Second year student, chukwumaa, will be traveling to Leeds, UK for This Thing Called Theory conference to show his work "quadrille_club_bing" alongside a paper by Music Department faculty, Naomi Waltham-Smith.
12th Architecture Humanities Research Association Conference This Thing Called Theory
19-21 November 2015 School of Art, Architecture and Design Leeds Beckett University
Conference Synopsis :
This conference proposes Theory as a form of architectural practice which opposes the instrumentalization of its use. It aims to explore the status of Theory in architecture through an examination of instances in current practice, and invites critical reconsiderations of the role of Theory in architecture, its successes and shortcomings. It seeks to trigger discussions, arguments and polemics around this thing called Theory.

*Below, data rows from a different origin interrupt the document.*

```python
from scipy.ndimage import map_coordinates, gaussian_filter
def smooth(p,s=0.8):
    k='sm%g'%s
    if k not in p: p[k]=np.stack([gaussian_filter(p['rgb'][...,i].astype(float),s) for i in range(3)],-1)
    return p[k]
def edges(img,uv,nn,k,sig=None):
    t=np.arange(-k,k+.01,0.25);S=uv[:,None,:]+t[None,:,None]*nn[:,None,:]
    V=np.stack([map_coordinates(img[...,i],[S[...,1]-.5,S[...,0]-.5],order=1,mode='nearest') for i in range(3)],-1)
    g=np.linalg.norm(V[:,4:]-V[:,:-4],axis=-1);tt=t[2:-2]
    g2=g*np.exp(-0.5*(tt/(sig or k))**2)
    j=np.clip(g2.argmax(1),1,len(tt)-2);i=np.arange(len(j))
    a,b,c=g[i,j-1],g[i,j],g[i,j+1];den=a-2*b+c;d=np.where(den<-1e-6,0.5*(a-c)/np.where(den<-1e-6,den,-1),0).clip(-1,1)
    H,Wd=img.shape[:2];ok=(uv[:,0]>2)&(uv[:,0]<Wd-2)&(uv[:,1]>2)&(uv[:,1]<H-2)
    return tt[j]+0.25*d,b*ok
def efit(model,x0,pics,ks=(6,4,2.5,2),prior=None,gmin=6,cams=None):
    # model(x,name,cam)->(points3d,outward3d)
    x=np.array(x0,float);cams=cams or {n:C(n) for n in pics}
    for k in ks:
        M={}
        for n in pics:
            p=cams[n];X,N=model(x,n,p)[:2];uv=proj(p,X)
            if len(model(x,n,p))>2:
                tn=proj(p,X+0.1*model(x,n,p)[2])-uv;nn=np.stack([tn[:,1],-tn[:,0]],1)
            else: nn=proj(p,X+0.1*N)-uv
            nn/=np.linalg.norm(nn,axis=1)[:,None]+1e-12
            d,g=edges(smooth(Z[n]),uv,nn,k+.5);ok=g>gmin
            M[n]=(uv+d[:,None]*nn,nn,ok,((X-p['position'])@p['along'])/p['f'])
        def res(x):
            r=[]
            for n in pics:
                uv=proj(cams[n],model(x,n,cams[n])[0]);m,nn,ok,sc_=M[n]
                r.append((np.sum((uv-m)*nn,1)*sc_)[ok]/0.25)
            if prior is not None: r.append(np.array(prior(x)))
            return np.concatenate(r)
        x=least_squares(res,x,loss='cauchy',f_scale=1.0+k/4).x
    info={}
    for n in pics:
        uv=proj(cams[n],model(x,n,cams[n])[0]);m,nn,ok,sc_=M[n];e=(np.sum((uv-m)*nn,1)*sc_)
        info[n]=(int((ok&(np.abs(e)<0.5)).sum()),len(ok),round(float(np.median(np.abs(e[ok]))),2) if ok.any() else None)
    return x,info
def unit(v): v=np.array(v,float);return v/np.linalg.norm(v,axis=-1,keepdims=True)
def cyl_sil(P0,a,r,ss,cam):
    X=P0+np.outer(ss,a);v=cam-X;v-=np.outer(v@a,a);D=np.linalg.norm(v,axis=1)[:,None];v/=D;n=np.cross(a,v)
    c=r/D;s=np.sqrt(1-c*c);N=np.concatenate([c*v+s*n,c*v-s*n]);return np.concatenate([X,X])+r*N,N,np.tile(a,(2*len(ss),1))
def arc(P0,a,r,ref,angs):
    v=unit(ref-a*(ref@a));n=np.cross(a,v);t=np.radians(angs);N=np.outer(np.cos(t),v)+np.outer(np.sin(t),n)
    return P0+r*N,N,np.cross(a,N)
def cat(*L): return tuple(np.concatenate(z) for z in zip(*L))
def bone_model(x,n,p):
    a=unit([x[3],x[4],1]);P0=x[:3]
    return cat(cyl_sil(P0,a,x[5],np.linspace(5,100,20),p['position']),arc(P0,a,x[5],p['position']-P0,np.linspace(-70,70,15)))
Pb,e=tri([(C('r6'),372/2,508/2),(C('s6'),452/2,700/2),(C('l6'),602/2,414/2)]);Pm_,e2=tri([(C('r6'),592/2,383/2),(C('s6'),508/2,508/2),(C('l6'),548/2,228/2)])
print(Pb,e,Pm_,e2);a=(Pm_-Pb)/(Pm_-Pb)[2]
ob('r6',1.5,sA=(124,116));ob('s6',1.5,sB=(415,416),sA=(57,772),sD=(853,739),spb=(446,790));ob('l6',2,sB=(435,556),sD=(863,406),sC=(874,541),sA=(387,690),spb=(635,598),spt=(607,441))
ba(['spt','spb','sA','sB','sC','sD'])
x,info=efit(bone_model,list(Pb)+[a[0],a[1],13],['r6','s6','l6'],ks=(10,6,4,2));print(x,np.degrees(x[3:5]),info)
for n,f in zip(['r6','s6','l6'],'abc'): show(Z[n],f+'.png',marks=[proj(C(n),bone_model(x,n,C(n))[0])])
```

Since the Architectural Humanities Research Association was created twelve years ago to promote and develop research in the architectural humanities, the practices of architecture have transformed and diversified, and so has the relationship between the designs, representations and makings of architecture and their surrounding discourses.
After semiotics, psychoanalysis, deconstruction’s flirt with Derridean philosophy, and Deleuzian redefinitions of folds and diagrams, the impact of the digital in architecture seemed to have vanquished the ‘need’ for architecture to refer to discourses from the humanities. Whilst concerns of the humanities are converging with the sciences, they are also simultaneously diverging and dissipating with notions of network, apparatus and agency. The recent imperative in architecture to withdraw from claims of singular design visions has also been characterised by the gathering of individuated credits and subjecting to commodified distribution in the production of theory.
Today, in an age of extreme specialization and thus far inconceivable intersections of fragmented strands of knowledge, architecture continues to reinvent itself. As architecture reconsiders its status as a discipline in relation to digital technologies, material sciences, biology and environmental transformations, it continues to resort to and introject thoughts and practices developed ‘outside’ architecture. It is indeed the very openness and connectedness of architecture that can offer a line of continuity in the ongoing process of self-definition and reinvention that has always characterized architecture as a practice of the multiple and of the critical. As a discipline that never simply makes physical environments, architecture will continue to act in and through all its intersections with its ‘other’ as a critical and cultural agent.